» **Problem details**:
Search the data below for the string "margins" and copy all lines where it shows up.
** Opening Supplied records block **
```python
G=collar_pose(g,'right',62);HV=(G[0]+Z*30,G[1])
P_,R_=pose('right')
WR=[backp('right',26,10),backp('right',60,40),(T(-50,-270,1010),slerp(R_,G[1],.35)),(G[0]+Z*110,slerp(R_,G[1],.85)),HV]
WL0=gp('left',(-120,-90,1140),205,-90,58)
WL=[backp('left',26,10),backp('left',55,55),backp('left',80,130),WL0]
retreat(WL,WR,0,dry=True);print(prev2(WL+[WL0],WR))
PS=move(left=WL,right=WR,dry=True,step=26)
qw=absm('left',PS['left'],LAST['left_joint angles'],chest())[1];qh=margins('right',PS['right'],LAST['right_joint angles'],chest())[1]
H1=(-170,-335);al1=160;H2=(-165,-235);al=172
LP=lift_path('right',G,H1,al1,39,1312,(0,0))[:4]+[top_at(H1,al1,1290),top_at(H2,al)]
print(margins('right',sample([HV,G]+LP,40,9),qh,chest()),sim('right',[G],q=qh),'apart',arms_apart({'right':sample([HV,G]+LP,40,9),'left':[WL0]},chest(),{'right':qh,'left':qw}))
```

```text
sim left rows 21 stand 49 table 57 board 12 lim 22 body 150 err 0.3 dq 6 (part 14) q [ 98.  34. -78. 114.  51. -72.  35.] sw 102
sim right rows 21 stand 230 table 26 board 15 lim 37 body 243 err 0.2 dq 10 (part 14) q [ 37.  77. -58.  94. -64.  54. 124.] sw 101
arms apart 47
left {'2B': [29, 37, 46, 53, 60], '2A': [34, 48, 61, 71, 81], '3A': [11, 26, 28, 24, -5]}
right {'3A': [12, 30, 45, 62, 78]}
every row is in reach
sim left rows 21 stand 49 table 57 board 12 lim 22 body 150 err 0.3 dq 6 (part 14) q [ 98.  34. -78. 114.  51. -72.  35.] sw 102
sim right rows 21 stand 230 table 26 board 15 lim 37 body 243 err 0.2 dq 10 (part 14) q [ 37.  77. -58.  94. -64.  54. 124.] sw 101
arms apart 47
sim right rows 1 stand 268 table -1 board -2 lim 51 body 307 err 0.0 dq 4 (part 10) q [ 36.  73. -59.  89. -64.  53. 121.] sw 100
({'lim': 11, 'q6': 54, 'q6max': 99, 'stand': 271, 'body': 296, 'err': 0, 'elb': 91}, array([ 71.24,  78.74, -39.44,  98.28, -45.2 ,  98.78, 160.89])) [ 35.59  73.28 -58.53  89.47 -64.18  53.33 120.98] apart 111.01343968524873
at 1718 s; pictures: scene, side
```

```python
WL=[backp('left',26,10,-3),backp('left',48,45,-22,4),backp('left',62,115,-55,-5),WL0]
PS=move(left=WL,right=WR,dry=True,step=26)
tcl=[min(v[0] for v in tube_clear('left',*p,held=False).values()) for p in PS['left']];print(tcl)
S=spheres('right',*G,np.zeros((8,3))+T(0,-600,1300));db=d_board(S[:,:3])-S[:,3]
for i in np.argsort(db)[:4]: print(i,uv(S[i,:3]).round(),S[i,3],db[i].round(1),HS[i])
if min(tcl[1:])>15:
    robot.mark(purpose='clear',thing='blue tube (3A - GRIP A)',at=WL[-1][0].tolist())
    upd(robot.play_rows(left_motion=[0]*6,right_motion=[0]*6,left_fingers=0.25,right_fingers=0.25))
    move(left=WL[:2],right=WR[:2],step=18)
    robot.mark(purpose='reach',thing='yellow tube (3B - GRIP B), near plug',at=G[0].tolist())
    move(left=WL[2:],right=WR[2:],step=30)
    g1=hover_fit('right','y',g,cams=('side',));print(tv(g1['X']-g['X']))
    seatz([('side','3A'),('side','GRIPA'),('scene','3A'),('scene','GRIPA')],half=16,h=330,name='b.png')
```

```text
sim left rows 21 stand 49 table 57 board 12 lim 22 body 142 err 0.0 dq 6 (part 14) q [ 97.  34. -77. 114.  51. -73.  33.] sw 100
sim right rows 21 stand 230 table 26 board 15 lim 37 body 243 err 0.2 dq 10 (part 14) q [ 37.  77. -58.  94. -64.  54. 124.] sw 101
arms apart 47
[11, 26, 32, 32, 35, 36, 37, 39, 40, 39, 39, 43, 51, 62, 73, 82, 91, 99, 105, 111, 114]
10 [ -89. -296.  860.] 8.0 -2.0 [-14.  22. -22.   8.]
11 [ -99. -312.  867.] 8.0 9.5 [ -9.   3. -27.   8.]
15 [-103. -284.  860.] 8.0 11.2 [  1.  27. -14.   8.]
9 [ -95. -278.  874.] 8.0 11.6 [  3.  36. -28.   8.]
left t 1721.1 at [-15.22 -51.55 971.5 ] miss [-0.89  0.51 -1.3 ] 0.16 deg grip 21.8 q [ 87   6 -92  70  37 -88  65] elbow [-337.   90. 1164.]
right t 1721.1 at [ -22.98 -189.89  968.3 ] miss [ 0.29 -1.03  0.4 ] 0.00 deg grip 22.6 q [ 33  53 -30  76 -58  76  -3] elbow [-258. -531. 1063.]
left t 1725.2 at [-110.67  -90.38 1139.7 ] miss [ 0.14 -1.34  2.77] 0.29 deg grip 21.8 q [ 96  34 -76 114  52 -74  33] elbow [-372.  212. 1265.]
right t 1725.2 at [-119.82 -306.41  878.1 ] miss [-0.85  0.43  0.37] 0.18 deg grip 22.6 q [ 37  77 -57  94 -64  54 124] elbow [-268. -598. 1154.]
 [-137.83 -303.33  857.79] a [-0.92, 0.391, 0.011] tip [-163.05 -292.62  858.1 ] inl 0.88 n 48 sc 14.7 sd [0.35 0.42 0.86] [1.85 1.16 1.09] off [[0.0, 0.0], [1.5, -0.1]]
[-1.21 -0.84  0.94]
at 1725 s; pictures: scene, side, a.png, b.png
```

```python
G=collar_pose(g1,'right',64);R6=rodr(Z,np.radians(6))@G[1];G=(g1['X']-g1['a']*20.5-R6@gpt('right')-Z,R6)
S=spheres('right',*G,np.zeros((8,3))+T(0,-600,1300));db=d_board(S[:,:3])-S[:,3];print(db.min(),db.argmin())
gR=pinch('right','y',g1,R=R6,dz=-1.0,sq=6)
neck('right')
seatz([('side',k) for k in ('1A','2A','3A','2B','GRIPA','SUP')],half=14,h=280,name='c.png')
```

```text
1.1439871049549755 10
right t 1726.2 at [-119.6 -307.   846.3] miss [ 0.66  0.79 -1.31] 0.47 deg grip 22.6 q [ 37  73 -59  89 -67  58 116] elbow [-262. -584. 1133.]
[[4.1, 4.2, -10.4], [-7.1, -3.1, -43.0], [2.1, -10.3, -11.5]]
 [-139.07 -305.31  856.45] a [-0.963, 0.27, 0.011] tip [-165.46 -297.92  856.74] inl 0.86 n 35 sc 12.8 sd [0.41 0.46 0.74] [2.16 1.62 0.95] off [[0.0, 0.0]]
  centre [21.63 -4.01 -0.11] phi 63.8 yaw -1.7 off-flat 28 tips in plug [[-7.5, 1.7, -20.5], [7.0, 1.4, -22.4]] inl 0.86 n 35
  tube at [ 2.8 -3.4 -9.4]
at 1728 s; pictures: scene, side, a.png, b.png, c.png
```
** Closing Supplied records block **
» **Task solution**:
qw=absm('left',PS['left'],LAST['left_joint angles'],chest())[1];qh=margins('right',PS['right'],LAST['right_joint angles'],chest())[1]
print(margins('right',sample([HV,G]+LP,40,9),qh,chest()),sim('right',[G],q=qh),'apart',arms_apart({'right':sample([HV,G]+LP,40,9),'left':[WL0]},chest(),{'right':qh,'left':qw}))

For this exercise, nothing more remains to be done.